Research conducted by Hargreaves Lansdown (HL), the financial service company, found that investing instead of spending this Black Friday could leave people better off financially.


Black Friday, which falls on November 26 this year, is the yearly sale from retailers, with many in-demand products slashed in price.


However, whilst some of the deals may seem too good to be true, HL’s research implies that investing your money instead of spending this Friday could leave you thousands of pounds better off.


Sarah Coles, a senior personal finance analyst at HL said, “If you’d decided not to spend your money, and invested it instead, you could be far better off, and if you’d picked some of the runaway investment winners of the last 12 months, you could be thousands of pounds richer.”
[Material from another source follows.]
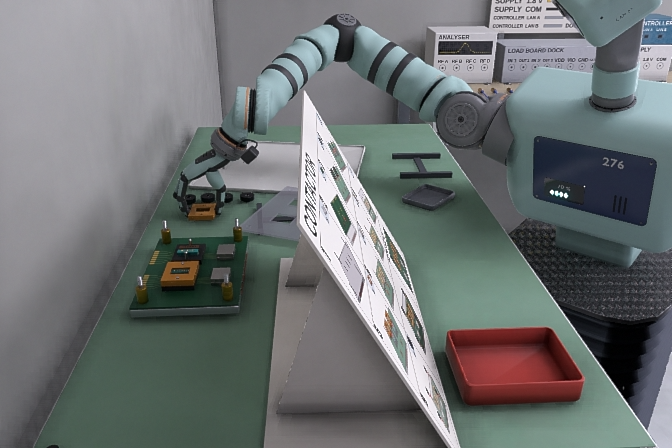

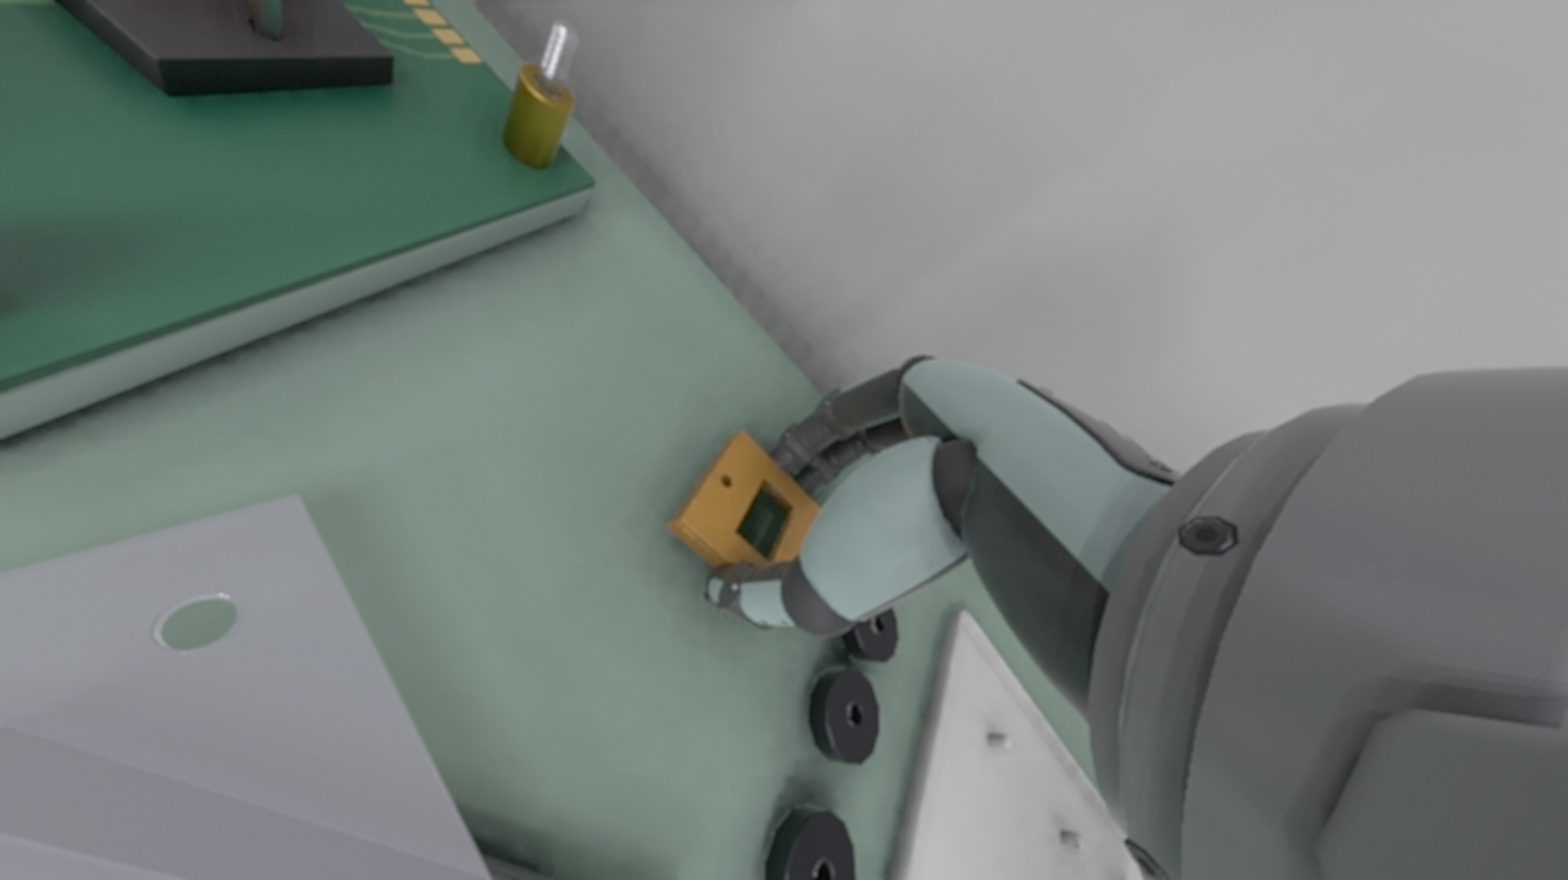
The research has shown that using the GBP500 that a PS5 would have cost last year and investing it into Reach plc, the newspaper, magazine, and digital publisher, would have seen your money grow by 120% to over GBP1000.


Using the GBP2,300 it cost to purchase a Peloton, alongside the GBP39 monthly subscription fee, into the Legal and General UK 350 Index would see a 17.99% increase in value over the last year.


The Legal and General UK 350 Index tracks the 350 biggest companies in the UK index and would have seen any potential investors turn their GBP2,300 into over GBP3,000.


Coles, however, has warned that investments are risky, and there is no guarantee of seeing your money grow.


With Black Friday looming ever closer, many independent retailers will not be joining in this year.


The British Independent Retailers Association (Bira) found that 85% of its members will not be participating in the sale this year.


Speaking to The Independent, chief executive of Bira Andrew Goodacre said. “The main reasons for them not wanting to take part in this is because they either don’t agree with this idea, there are higher prices, and there is also insufficient volume to make the large discounting work.”